Abstract

This study focuses on the appropriation of the Bildungsroman genre in Jeanette Winterson’s first book Oranges are Not the Only Fruit (1985), a novel which is often referred to as the fictionalization of the author’s upbringing. The novel traces the coming out story of the lesbian protagonist Jeanette who struggles to live in a fundamentalist evangelical community that fails to embrace Jeanette’s sexual orientation and denounces it as “unnatural passions.” This conflict on (sexual)identity between the protagonist and society, the main feature of the traditional Bildungsroman genre, is represented as the core element of Oranges are Not the Only Fruit. In the novel, strictly religious public space constantly works towards constructing Jeanette’s identity defining the limits of normal and natural for her.

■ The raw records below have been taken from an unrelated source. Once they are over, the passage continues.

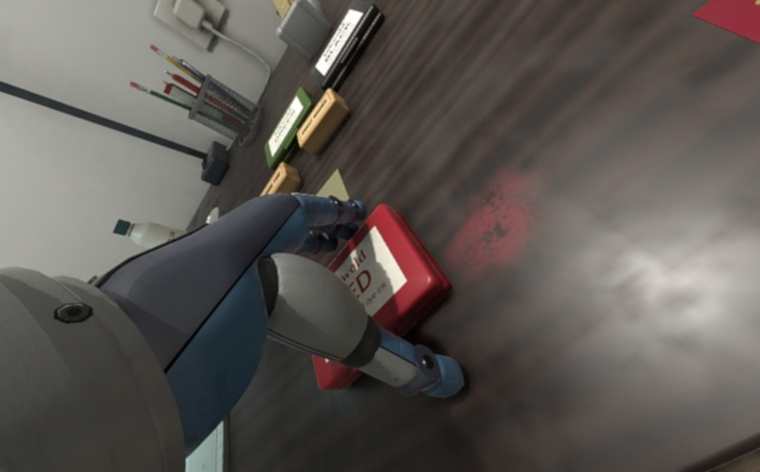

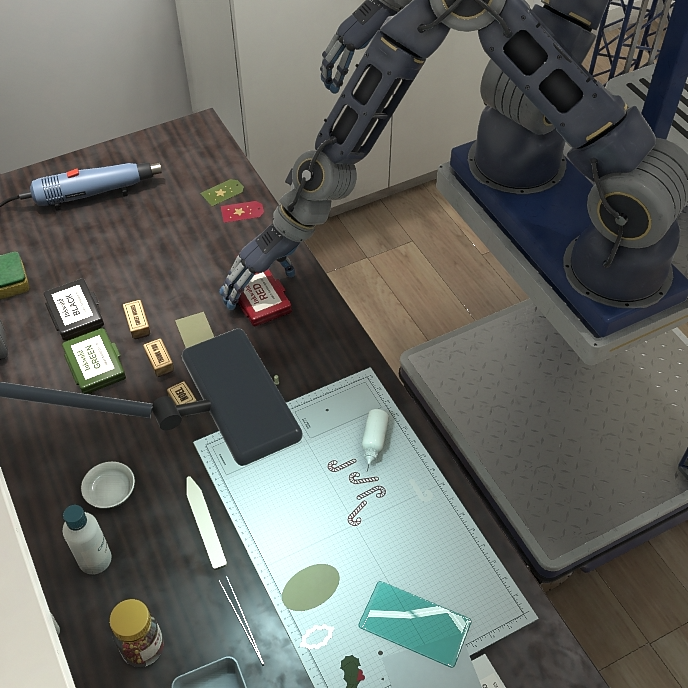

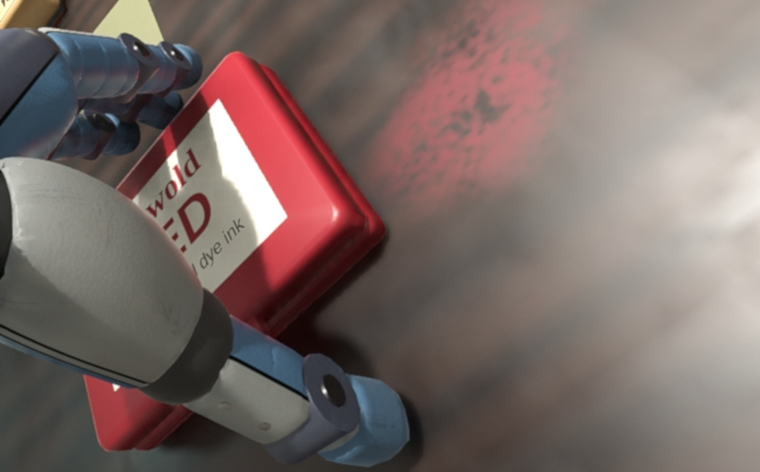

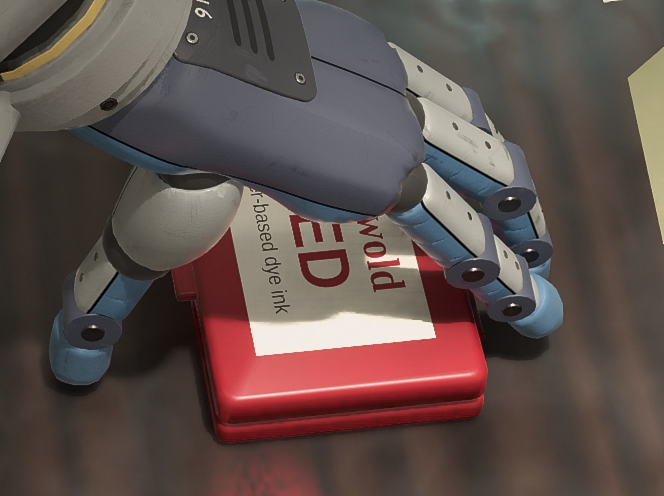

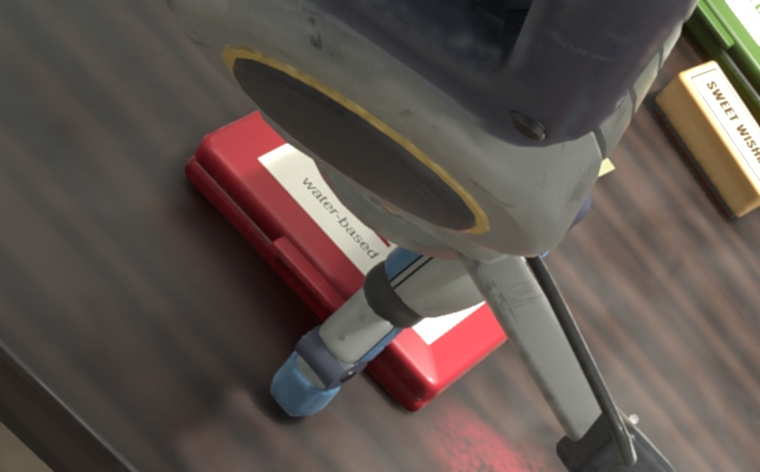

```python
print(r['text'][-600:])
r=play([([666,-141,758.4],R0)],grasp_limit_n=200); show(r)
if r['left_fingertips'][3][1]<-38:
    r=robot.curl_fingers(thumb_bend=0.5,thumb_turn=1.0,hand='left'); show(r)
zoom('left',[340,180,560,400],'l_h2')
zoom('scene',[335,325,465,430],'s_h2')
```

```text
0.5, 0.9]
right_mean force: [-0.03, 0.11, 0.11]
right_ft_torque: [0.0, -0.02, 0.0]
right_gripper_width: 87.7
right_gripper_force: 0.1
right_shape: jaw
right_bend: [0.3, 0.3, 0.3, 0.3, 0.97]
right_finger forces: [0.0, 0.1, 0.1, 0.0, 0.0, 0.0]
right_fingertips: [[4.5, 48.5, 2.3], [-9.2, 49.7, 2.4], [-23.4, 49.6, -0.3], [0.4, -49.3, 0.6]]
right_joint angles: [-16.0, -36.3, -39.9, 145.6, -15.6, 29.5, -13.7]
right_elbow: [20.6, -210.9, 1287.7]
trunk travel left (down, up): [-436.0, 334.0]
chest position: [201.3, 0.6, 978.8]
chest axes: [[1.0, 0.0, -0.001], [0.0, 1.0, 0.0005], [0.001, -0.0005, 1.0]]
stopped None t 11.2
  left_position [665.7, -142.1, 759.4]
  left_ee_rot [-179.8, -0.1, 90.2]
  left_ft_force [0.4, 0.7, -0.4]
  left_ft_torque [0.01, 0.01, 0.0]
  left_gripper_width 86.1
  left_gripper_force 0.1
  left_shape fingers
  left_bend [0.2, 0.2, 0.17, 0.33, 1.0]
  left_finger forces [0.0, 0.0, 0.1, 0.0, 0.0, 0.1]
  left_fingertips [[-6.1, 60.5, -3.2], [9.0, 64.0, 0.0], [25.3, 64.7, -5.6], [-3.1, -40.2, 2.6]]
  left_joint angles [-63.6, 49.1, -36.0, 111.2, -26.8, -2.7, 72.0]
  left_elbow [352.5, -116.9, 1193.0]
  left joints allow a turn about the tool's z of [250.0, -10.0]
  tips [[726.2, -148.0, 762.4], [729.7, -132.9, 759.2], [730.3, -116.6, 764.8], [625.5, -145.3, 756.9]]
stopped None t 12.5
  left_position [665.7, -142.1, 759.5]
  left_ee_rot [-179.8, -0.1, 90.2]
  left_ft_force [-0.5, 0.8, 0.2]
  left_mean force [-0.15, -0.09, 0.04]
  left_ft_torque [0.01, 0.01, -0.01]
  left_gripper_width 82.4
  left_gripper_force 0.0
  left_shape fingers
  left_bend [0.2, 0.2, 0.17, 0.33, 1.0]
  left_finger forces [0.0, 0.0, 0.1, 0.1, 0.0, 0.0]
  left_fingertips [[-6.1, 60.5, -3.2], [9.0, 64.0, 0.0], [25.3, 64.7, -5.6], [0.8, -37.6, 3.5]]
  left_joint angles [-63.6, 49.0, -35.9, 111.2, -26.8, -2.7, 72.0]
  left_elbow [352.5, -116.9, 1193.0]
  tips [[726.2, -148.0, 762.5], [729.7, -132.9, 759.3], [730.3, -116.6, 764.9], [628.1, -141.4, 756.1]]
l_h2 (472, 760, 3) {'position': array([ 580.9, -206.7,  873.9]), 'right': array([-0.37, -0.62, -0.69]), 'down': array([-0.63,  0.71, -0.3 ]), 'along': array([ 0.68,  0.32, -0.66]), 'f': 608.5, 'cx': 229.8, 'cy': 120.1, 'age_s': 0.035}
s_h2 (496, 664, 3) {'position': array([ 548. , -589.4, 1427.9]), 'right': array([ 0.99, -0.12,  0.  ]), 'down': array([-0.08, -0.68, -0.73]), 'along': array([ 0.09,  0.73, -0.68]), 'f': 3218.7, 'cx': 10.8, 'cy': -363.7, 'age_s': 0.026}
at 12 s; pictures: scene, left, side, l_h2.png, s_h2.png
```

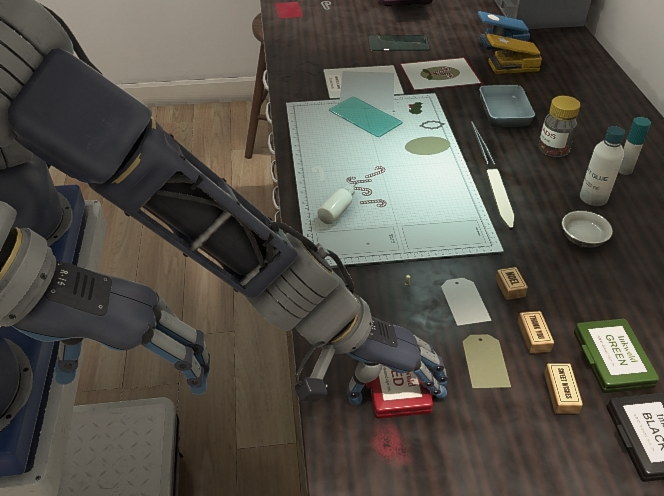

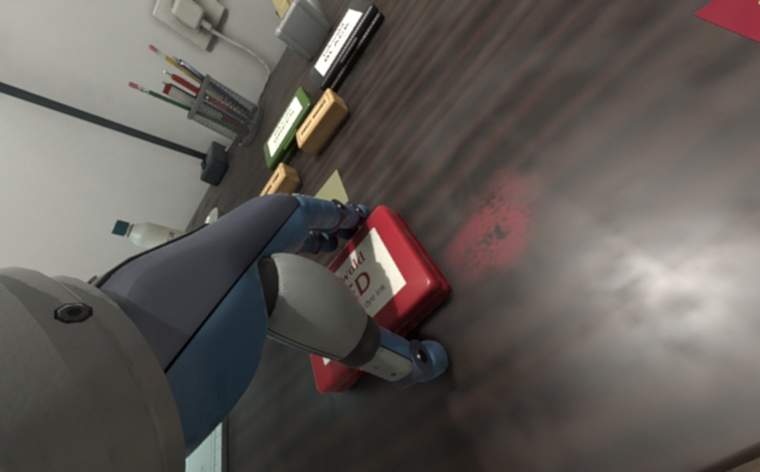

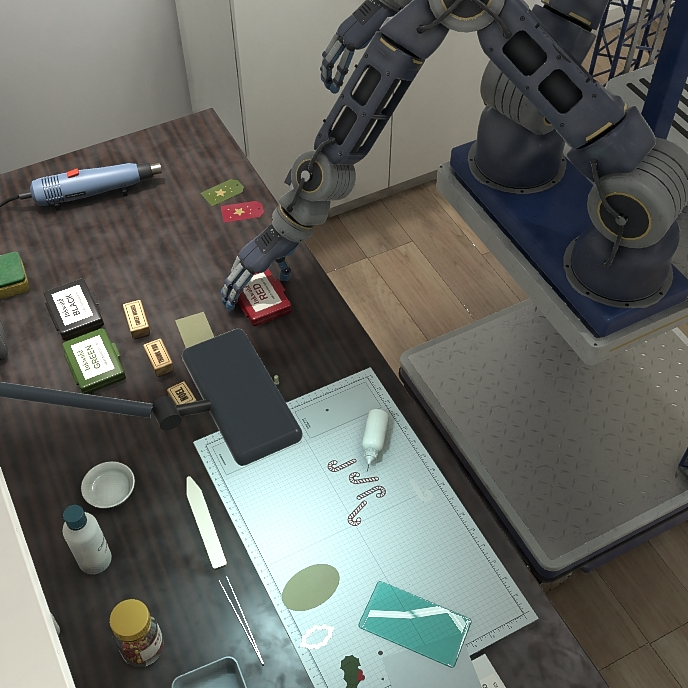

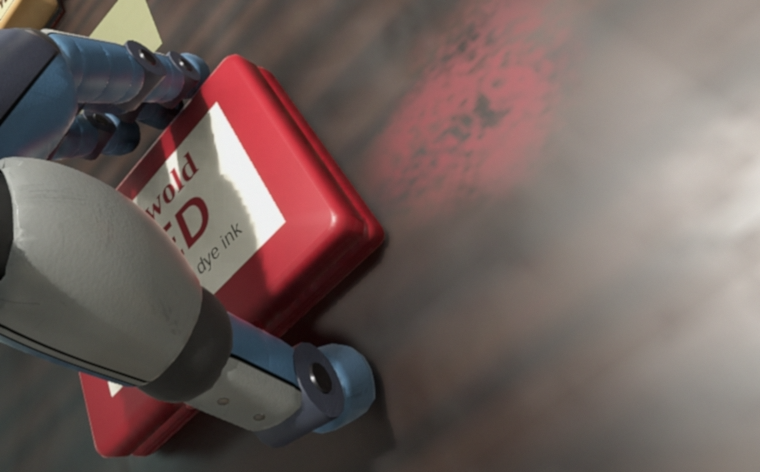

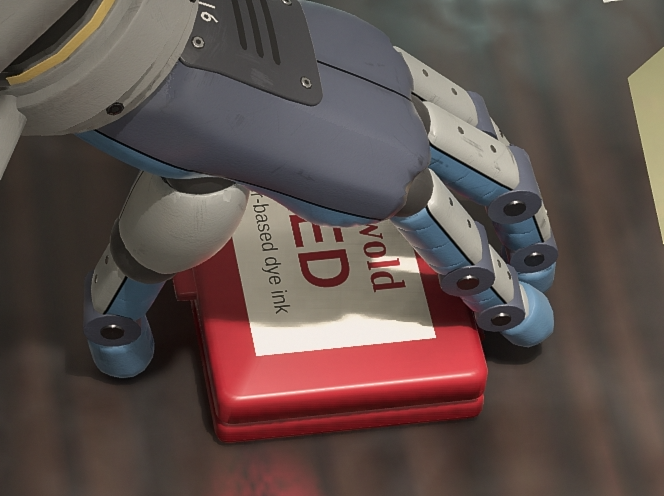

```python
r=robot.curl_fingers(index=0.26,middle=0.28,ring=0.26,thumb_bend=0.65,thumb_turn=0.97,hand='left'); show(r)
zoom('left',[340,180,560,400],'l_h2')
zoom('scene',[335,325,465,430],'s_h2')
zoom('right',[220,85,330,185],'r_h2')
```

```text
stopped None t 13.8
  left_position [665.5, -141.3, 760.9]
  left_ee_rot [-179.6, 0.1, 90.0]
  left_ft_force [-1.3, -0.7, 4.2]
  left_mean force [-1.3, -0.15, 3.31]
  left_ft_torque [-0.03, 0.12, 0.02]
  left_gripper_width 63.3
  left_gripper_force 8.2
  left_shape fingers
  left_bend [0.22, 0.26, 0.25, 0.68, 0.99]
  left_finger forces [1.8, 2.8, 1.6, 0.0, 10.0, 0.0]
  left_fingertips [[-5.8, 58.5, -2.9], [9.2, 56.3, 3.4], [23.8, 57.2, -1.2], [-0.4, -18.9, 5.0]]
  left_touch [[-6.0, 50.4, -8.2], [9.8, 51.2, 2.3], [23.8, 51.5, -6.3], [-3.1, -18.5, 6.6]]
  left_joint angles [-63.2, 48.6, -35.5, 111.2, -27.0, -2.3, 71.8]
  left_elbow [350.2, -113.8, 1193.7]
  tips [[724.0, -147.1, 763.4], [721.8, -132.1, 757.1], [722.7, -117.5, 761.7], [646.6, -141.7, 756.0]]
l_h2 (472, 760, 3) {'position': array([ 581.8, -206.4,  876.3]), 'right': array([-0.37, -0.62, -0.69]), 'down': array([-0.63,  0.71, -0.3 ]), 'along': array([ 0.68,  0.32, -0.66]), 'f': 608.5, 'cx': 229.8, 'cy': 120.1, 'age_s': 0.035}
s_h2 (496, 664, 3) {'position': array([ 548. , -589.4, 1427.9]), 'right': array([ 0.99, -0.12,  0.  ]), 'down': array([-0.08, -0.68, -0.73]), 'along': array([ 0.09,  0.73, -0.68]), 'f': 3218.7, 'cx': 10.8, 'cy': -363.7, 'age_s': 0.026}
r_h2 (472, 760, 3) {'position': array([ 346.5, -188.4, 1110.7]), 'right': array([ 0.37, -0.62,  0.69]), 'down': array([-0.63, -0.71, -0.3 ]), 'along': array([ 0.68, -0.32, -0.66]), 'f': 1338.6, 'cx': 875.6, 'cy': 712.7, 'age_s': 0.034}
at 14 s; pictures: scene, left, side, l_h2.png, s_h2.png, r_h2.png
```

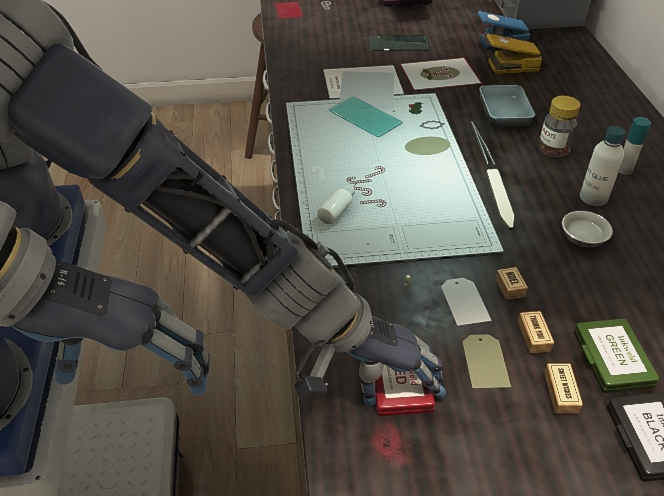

However, Jeanette tries to deconstruct and reconstruct that given identity and attain subjectivity by discovering her sexuality and creating a homespace for herself amidst possibilities. Like Jeanette who rejects heteronormativity and rewrites her own story, Winterson challenges the normativity of Bildung narratives and pushes the boundaries of the Bildungsroman for redefinition. For all these reasons, drawing on Jeanette’s Becoming within the dynamics of her social space, this study aims at discussing Jeanette Winterson’s subversion of the classical male-centred narratives of selfdevelopment and her revision of the Bildungsroman within a feminist framework in Oranges are Not the Only Fruit.